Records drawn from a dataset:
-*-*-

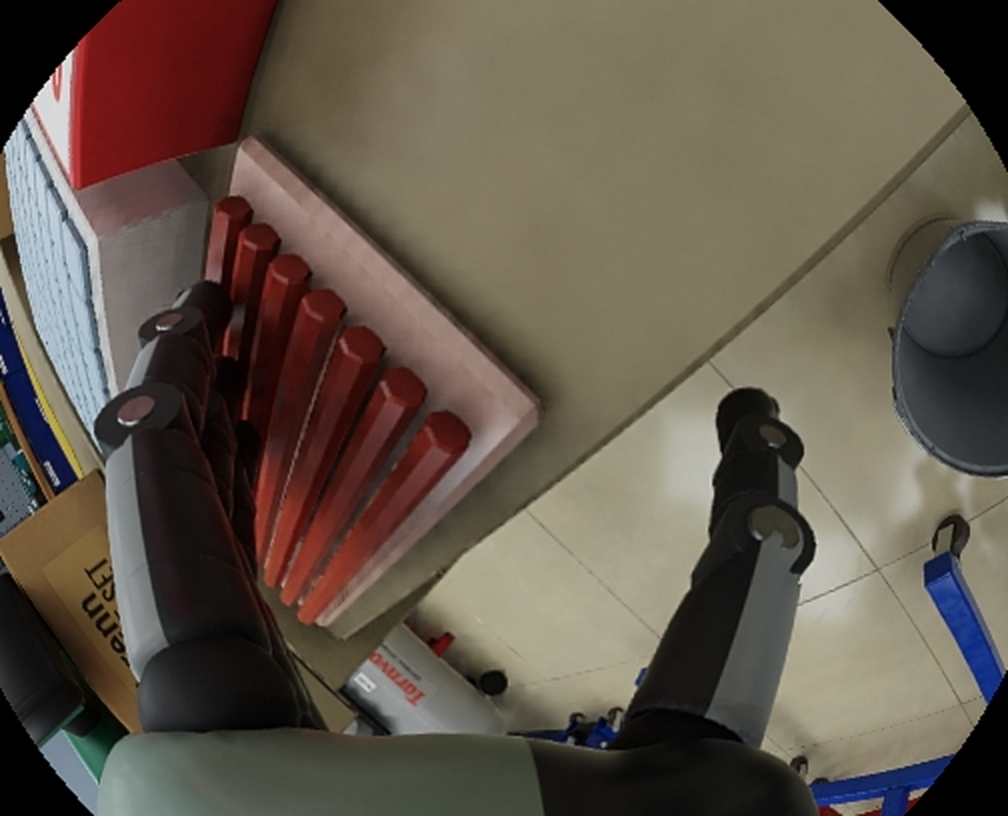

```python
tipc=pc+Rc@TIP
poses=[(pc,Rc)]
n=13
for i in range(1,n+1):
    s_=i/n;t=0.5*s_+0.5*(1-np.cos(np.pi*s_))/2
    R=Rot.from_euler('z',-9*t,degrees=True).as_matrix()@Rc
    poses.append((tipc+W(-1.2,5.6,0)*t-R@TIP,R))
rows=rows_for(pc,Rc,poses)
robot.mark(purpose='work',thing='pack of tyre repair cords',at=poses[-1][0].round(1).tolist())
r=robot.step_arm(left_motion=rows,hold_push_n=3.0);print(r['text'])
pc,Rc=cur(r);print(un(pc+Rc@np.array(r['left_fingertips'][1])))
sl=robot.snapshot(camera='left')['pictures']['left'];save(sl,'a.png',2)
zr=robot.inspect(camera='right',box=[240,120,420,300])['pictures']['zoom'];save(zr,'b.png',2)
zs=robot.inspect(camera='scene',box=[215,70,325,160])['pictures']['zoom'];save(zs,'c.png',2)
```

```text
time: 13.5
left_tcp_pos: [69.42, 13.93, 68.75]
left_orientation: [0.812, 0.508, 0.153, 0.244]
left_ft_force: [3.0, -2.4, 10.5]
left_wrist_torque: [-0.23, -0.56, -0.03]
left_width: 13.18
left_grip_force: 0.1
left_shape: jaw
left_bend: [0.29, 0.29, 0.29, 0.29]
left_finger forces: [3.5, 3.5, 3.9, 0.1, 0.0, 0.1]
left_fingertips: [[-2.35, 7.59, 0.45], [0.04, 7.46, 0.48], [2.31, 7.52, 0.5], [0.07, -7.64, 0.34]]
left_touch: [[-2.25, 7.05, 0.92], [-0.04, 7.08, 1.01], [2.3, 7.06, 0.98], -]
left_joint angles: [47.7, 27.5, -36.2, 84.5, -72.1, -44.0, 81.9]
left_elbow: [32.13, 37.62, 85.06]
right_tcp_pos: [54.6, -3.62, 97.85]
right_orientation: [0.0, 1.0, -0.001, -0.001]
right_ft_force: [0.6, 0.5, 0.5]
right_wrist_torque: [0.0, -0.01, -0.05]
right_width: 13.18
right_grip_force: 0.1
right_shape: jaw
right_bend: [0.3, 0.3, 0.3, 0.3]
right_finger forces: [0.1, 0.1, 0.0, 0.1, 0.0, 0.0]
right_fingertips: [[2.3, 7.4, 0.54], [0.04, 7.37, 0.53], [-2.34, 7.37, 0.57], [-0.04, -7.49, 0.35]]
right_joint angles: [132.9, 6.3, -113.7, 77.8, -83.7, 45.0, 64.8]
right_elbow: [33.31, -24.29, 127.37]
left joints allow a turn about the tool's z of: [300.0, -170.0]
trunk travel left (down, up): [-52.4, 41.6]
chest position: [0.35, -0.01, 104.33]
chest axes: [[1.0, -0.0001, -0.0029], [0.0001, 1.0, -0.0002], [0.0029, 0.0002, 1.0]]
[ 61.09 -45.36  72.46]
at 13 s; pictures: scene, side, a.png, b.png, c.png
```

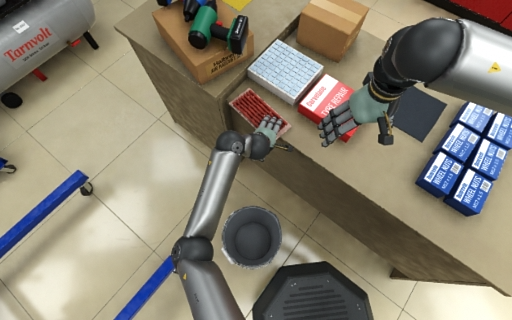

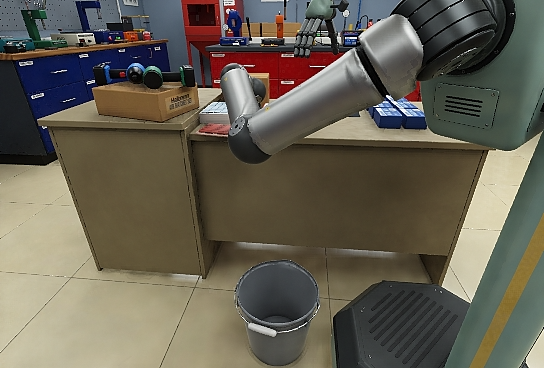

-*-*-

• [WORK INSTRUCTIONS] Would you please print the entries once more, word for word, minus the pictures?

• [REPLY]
```python
tipc=pc+Rc@TIP
poses=[(pc,Rc)]
n=13
for i in range(1,n+1):
    s_=i/n;t=0.5*s_+0.5*(1-np.cos(np.pi*s_))/2
    R=Rot.from_euler('z',-9*t,degrees=True).as_matrix()@Rc
    poses.append((tipc+W(-1.2,5.6,0)*t-R@TIP,R))
rows=rows_for(pc,Rc,poses)
robot.mark(purpose='work',thing='pack of tyre repair cords',at=poses[-1][0].round(1).tolist())
r=robot.step_arm(left_motion=rows,hold_push_n=3.0);print(r['text'])
pc,Rc=cur(r);print(un(pc+Rc@np.array(r['left_fingertips'][1])))
sl=robot.snapshot(camera='left')['pictures']['left'];save(sl,'a.png',2)
zr=robot.inspect(camera='right',box=[240,120,420,300])['pictures']['zoom'];save(zr,'b.png',2)
zs=robot.inspect(camera='scene',box=[215,70,325,160])['pictures']['zoom'];save(zs,'c.png',2)
```

```text
time: 13.5
left_tcp_pos: [69.42, 13.93, 68.75]
left_orientation: [0.812, 0.508, 0.153, 0.244]
left_ft_force: [3.0, -2.4, 10.5]
left_wrist_torque: [-0.23, -0.56, -0.03]
left_width: 13.18
left_grip_force: 0.1
left_shape: jaw
left_bend: [0.29, 0.29, 0.29, 0.29]
left_finger forces: [3.5, 3.5, 3.9, 0.1, 0.0, 0.1]
left_fingertips: [[-2.35, 7.59, 0.45], [0.04, 7.46, 0.48], [2.31, 7.52, 0.5], [0.07, -7.64, 0.34]]
left_touch: [[-2.25, 7.05, 0.92], [-0.04, 7.08, 1.01], [2.3, 7.06, 0.98], -]
left_joint angles: [47.7, 27.5, -36.2, 84.5, -72.1, -44.0, 81.9]
left_elbow: [32.13, 37.62, 85.06]
right_tcp_pos: [54.6, -3.62, 97.85]
right_orientation: [0.0, 1.0, -0.001, -0.001]
right_ft_force: [0.6, 0.5, 0.5]
right_wrist_torque: [0.0, -0.01, -0.05]
right_width: 13.18
right_grip_force: 0.1
right_shape: jaw
right_bend: [0.3, 0.3, 0.3, 0.3]
right_finger forces: [0.1, 0.1, 0.0, 0.1, 0.0, 0.0]
right_fingertips: [[2.3, 7.4, 0.54], [0.04, 7.37, 0.53], [-2.34, 7.37, 0.57], [-0.04, -7.49, 0.35]]
right_joint angles: [132.9, 6.3, -113.7, 77.8, -83.7, 45.0, 64.8]
right_elbow: [33.31, -24.29, 127.37]
left joints allow a turn about the tool's z of: [300.0, -170.0]
trunk travel left (down, up): [-52.4, 41.6]
chest position: [0.35, -0.01, 104.33]
chest axes: [[1.0, -0.0001, -0.0029], [0.0001, 1.0, -0.0002], [0.0029, 0.0002, 1.0]]
[ 61.09 -45.36  72.46]
at 13 s; pictures: scene, side, a.png, b.png, c.png
```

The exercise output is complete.